One final point, anyone using the term "migrant" should get a kick in the nuts. These are in the vast majority Refugees fleeing a terrible warzone.

The USA did turn away coffin ships. But that is neither here nor there, I agree with the vast majority of your post.

But rather than scoring points against any party, and thus making it political, and politics is a major part of all of these problems in the first place, we should be petition all parties and giving them an incorruptible, unambiguous message that we want them ALL to work on our behalves to help those children.

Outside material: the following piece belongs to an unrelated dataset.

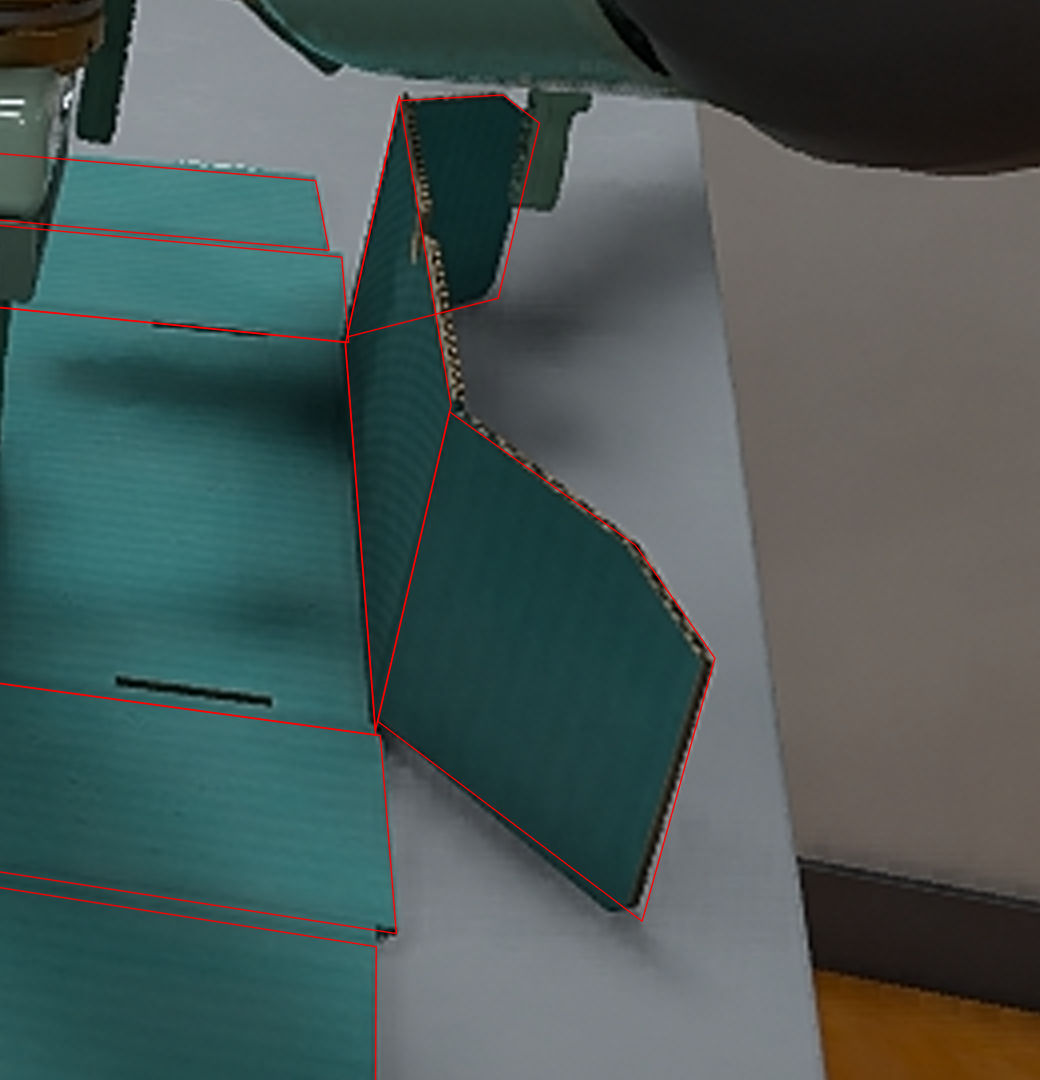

Its not about being party political. The government of this country is Fine Gaels with a small smattering of Labour. It is them that we need to tell. You can tell the other parties as well, no issue with that, but that will get nothing done. We have already seen the FG inaction for Gaza so I expect more of the same. The point is our leader is a skivy for the real leaders in Europe as sad as that is. If he had an ounce of courage he would do what I said with our own ships and do what is right - simple as that.
Title: Re: That picture
Post by: AZOffaly on September 03, 2015, 04:27:11 PM
But isn't Angela Merkel calling for us to do more, so if he's not listening to her, then it's more than that.
Title: Re: That picture
Post by: mylestheslasher on September 03, 2015, 04:50:50 PM
Quote from: AZOffaly on September 03, 2015, 04:27:11 PM
But isn't Angela Merkel calling for us to do more, so if he's not listening to her, then it's more than that.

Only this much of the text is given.